While Justice Sleeps(83)
Jared leaned over to Avery, his mouth against her ear. “She is inside a government building. Based on the geotag, it’s the Department of Homeland Security.”
The idea of a meet suddenly held less appeal. Her swallow was nearly audible. “Major Vance?”
“Or someone in his organization.”
“Someone who apparently is looking where she shouldn’t be.” Avery mulled over the implications. This could be a trap, one too dangerous to walk into blind. “If I wanted to, could I reach out again?”
“Yes,” he said. “I captured the computer’s address, and I’ve got a Trojan that will let us get to her again.”

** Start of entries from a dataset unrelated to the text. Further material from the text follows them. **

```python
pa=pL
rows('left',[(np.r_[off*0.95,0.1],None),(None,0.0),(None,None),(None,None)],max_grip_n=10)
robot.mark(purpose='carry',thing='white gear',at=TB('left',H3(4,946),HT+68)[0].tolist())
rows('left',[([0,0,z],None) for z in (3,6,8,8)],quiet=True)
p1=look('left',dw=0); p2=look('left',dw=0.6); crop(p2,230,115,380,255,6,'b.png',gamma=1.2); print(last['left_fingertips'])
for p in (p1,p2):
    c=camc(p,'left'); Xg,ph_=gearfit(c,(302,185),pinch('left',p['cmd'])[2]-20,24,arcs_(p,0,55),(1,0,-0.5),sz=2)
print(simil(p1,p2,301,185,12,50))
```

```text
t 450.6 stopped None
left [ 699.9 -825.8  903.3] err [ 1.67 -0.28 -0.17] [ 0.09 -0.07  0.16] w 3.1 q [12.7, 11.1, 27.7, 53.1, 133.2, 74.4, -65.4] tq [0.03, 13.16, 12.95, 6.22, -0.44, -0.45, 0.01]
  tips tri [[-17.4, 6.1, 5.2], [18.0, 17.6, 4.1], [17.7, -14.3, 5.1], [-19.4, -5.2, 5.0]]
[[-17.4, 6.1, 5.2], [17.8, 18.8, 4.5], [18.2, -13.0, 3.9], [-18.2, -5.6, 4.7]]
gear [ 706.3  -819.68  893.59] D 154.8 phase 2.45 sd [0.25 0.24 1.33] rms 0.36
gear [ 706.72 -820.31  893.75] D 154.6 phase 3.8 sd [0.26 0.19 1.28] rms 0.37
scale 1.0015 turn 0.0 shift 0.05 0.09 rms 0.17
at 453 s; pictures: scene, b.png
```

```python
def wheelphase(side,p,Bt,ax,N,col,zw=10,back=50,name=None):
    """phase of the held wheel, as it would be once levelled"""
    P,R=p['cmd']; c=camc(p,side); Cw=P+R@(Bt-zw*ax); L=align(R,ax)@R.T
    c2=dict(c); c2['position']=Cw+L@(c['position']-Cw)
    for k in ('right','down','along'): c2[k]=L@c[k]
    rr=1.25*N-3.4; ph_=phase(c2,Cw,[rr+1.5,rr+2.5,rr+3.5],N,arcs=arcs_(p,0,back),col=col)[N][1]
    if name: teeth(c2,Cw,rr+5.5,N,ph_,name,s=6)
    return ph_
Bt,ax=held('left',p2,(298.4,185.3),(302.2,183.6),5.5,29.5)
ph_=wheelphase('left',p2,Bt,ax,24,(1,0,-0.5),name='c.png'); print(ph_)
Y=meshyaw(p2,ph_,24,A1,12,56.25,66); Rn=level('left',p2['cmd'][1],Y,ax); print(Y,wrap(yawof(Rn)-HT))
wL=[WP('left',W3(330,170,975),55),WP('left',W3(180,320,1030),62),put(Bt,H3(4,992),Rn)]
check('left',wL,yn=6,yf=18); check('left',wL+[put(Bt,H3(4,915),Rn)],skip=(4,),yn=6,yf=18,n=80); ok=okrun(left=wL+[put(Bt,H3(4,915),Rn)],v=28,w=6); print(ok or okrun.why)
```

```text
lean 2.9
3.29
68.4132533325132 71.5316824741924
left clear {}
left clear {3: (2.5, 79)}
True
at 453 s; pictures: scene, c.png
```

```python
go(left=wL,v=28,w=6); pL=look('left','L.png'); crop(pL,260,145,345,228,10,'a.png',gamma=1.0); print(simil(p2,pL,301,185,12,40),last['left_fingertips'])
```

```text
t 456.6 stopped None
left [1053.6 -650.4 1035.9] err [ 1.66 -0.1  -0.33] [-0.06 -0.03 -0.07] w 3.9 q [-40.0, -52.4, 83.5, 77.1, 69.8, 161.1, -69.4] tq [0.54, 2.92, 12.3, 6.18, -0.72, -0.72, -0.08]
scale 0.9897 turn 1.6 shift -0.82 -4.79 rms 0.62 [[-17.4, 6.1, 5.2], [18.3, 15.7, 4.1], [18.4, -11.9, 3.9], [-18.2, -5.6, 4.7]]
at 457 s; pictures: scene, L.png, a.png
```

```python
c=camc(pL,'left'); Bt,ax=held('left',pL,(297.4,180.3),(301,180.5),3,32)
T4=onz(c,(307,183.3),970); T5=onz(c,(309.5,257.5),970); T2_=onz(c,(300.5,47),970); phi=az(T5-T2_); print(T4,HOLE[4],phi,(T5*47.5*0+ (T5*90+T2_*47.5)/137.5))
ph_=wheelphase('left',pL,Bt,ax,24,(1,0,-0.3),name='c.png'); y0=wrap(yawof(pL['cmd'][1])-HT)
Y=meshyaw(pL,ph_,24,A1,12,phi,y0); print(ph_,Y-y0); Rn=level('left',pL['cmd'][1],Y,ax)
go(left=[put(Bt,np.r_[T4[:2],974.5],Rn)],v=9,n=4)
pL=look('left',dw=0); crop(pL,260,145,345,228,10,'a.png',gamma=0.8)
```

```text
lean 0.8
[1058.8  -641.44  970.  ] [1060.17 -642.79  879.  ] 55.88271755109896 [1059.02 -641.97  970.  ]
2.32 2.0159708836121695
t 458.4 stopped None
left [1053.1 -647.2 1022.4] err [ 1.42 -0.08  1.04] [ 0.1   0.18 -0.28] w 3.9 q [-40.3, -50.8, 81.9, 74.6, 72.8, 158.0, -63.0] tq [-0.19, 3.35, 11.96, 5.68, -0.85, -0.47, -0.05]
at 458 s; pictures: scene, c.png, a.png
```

Ten feet away from them, a man sitting in an airport chair took note of their whispers and stood up, moving toward their positions. Jared immediately spotted him, and he casually draped his arm across Avery’s shoulders and leaned his head against hers. “We’re being watched,” he said softly.
The agent stopped but kept furtive watch. He glanced at another agent, who sat with a newspaper twenty feet away. Satisfied, Jared murmured, “Yes, you can contact Wilma again, but if DHS is like the rest of the intelligence agencies, they clean their systems regularly. We have to reach out soon.”
Avery leaned closer to him, turning her lips to his ear. “It would be better if we could figure out who Wilma really is before I meet with her.”
“How?”
“The power of the Court.” Avery reached for the computer again, and Jared handed it over. She opened her personal email account and wrote a quick message to one of the few people still talking to her inside the Court.
“Gary, I need your help. I need a roster of employees at the Science and Technology Directorate for DHS.” Justice Wynn’s FOIA request nudged her to add, “Preferably for the finance or audit division. It’s urgent and important. Please.”
She hit send and sighed. “What next?”
Jared glanced over at the agents. “We wait.”
* * *
—
In her office, Betty Papaleo wondered if she should pack her bags now or later. Surely one of the super-techs in DHS would be knocking on her door soon, demanding her credentials. The only question was whether she’d be in Leavenworth today or next week.
On her desk sat the beginnings of a conspiracy theory that would make Watergate look like high school gossip. She stared at the icon on her screen, the dancing eyes that seemed to know what she was thinking.
Even she didn’t.
She did understand the government. Knowledge was more powerful than money, and if she controlled it, she might be safe. Which meant that she needed to know what she knew before her impromptu meeting tomorrow. She had to write down the thoughts writhing through her mind like scattered eels.
But not in her office on a computer that had been compromised. The dancing icon warned her of how insecure her sanctuary had become. Betty stood, gathered up her notes, and headed downstairs to the dead files room and the ancient computer stored there. It had no access to the Internet. Basically, the nineties-era machine was a very large calculator with a simple word processing program.
It was forgotten and perfect.
Betty began typing, her simple memo growing into a treatise. Fingers flew over the keyboard, stopping only when she needed to reference reports to cross-check dates. The more she typed, the queasier her stomach grew. She’d stumbled onto more than a conspiracy.
What she’d found was mortal sin. She’d never imagined herself to be a tattletale—or, in government-speak, a whistleblower. You didn’t reach her level of security clearance and access without learning to weigh the difference between sloppy and dangerous, between bad and evil. But the sludge-like sensation that had taken up residence in her gut had only gotten worse. Because the only thing worse than a tattletale was a person too afraid to tell the truth.
Wearily, she reread her work. She didn’t bother trying to save the document. The floppy disk drive had grown inoperable years before. Instead, Betty typed in the commands to print. As the pages whirred through the aged printer, she trudged over to the copy machine and duplicated the hundreds of pages Mike had given her. With copies made, she added her manifesto to the stack.
Betty searched the racks of abandoned office supplies. Her fingers closed upon a box suitable for containment. Suddenly aware of what she intended, Betty fumbled a bit as she stacked the pages inside.
To send this information out of the building was illegal and possibly treasonous.
The question was, who to ship it to?
Betty had never considered herself very political. She voted, but party didn’t matter. Her job was her politics, and as a career employee, she understood that having no affiliation was the best job security. Still, what sat in front of her was possible proof that this government had committed acts worse than anyone could have suspected. And if what she’d written was true, then God help America.
Now, though, she needed an ally to ship the report and her memo to as backup. Tomorrow, she’d deliver it to her superiors, but she hadn’t lasted for more than a decade in government without learning some truths. Laws might protect a whistleblower, but the ones who escaped with their reputations intact had insurance policies. In this case, she needed a person outside Homeland Security with the resources to evade the wrath of the president. Someone who would understand what she’d discovered and present her evidence without fear of reprisal.